After her meeting with the detective, Marilee cancelled her subscription to PFP and began seeing Martin almost every day. Her fear enhanced their sex life, and now she listened to him as closely as she used to heed her father when she was a little girl. The intensity with which she paid attention to the plastic surgeon brought about a feeling akin to love.
“What did you want?” Martin asked.
“Do you have a laboratory where you do your neuronal studies?”
“Yes, of course.”
“Can I visit it?”
“I’d love that.”
“You would?”
“Yes.” Martin sat up in half lotus, looking down on his naked lover. “A couple of weeks ago I thought that you were going to drop me. I mean I’m not much to look at, and brain surgeons make a lot more money.”

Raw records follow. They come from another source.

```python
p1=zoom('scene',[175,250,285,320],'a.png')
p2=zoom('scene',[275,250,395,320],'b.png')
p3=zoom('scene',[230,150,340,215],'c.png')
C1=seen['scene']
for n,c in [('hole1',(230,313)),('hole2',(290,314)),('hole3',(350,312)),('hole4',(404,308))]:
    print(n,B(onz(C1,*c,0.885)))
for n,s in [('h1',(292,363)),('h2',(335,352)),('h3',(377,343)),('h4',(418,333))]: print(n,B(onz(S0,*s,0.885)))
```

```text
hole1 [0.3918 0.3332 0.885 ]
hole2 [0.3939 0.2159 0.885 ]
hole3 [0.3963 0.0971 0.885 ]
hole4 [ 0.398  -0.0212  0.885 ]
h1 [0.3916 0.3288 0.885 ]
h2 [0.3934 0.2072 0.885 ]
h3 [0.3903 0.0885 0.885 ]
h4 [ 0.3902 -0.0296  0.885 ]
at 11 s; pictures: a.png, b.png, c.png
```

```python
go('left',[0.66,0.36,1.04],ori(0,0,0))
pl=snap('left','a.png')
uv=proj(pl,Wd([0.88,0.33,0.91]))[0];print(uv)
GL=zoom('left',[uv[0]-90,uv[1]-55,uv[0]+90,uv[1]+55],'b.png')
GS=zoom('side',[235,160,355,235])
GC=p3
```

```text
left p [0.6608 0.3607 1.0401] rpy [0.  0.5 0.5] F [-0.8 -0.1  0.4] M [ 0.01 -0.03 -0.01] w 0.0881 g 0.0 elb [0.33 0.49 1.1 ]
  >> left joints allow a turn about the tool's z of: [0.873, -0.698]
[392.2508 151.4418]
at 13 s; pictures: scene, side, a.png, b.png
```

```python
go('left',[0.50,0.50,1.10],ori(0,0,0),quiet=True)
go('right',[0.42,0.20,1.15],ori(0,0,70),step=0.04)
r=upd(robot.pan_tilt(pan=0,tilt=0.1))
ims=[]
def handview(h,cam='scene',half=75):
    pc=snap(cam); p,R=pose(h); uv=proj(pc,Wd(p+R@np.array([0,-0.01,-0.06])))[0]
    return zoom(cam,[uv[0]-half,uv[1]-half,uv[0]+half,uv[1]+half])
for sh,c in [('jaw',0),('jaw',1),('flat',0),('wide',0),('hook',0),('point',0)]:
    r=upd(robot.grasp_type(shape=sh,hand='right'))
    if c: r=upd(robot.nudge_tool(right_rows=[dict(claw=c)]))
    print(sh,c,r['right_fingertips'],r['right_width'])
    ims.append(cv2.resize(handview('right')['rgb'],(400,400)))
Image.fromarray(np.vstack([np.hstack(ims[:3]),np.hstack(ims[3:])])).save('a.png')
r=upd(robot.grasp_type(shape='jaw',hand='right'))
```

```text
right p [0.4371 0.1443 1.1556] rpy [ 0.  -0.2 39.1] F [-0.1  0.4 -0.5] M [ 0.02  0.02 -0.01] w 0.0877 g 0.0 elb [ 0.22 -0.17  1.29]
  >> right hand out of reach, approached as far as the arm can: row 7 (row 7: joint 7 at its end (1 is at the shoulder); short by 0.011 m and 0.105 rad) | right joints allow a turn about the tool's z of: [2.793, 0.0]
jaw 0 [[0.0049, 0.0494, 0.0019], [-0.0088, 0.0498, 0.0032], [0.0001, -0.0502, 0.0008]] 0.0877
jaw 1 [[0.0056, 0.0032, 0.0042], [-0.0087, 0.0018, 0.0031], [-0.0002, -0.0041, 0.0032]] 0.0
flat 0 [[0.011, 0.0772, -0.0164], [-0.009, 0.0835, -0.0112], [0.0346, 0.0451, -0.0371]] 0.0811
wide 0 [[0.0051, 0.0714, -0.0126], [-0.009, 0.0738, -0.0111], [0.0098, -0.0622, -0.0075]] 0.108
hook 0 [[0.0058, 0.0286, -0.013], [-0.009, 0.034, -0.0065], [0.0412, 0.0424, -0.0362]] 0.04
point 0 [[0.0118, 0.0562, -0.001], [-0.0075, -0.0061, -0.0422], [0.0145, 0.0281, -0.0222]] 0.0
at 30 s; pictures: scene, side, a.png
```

“Can you tell me something?” Marilee asked.
“What?”
“Would you have killed Sonora if you knew that she was having an affair with the gut doctor?”
“Philip,” Martin said, obviously pondering the question. “No. Given time I would have fixed her.”
“You mean hurt her in some other way?”
“Not at all. Sonora is an unhappy woman. When I met her she was fat and shy. When we got together, I paid for a personal trainer, and she turned her physical life around. She lost weight and looked great. But she was still unhappy. She will always be dissatisfied.”
“How could you fix something like that?”
“Long-term unhappiness is mostly a chemical and glandular imbalance. I mean, you might be unhappy on any particular day, because you lost a job or a favorite pet ran away, but continual sadness is something else. Most of us cannot live up to our potentials because there’s a biochemical war going on in our bodies — that and the fact that our knowledge of the world in which we live is usually subpar.”
“What’s the connection between sadness and knowledge?” Marilee asked. She enjoyed these talks with Martin, even though she was spying on him, trying to discover what had happened to his wife and her lover.
“Why would you put yourself in danger like that?” Angelique asked. Marilee had called to tell her sister to get in touch with Detective Wade if she went missing.
“I’m not really sure,” Marilee replied. “When we were just together, I liked him, but it wasn’t serious. I wanted to leave. But after talking to Detective Wade, the fear I feel gets me excited... in the bed.”
“That’s perverse.”
“And,” Marilee said, reaching for some knowledge she’d not yet articulated, “and for some reason his talk is making more and more sense. I don’t know... sometimes when we’re talking about his work I feel like we’re colleagues.
“The only problem is that I have less time to exercise and I’m putting on weight.”
“Knowledge is a form of culture,” Martin said that early morning, answering his informant’s/lover’s question. “Not what we know but how we perceive the forms of knowledge brings us closer together. And belonging almost always trumps sadness. Why, I don’t think I’ve had one sad moment since I met you.”
“But that’s love,” she said, feeling ashamed of using the word. “Knowledge comes from education.”
“That was once the case, certainly, but less so, and soon — no more.”
“But the only way you can learn is by applying your mind to that task,” Marilee said with conviction.
“But there are two types of learning,” Martin said, showing his gapped teeth. “One is just the simple concatenation of facts, data. But there is a part of the brain that contains geometric forms that are designed to prepare the mind to apply the endless list of facts. One day we will be able to stimulate these forms intravenously.”
“What are you talking about?”
Martin stood up and walked off of his low platform bed.
“You’ll see when you come to my lab,” he said. “I’m going down there now to get ready for your visit.”
“It’s three in the morning.”
“I’ll take a cab. I’ll leave the address on the kitchen table. Come by around eleven. I’m sure you’ll be amazed.”
“Hello?” a woman’s voice said over the phone at 4:09.
Marilee had waited as long as she could, but finally she just had to call.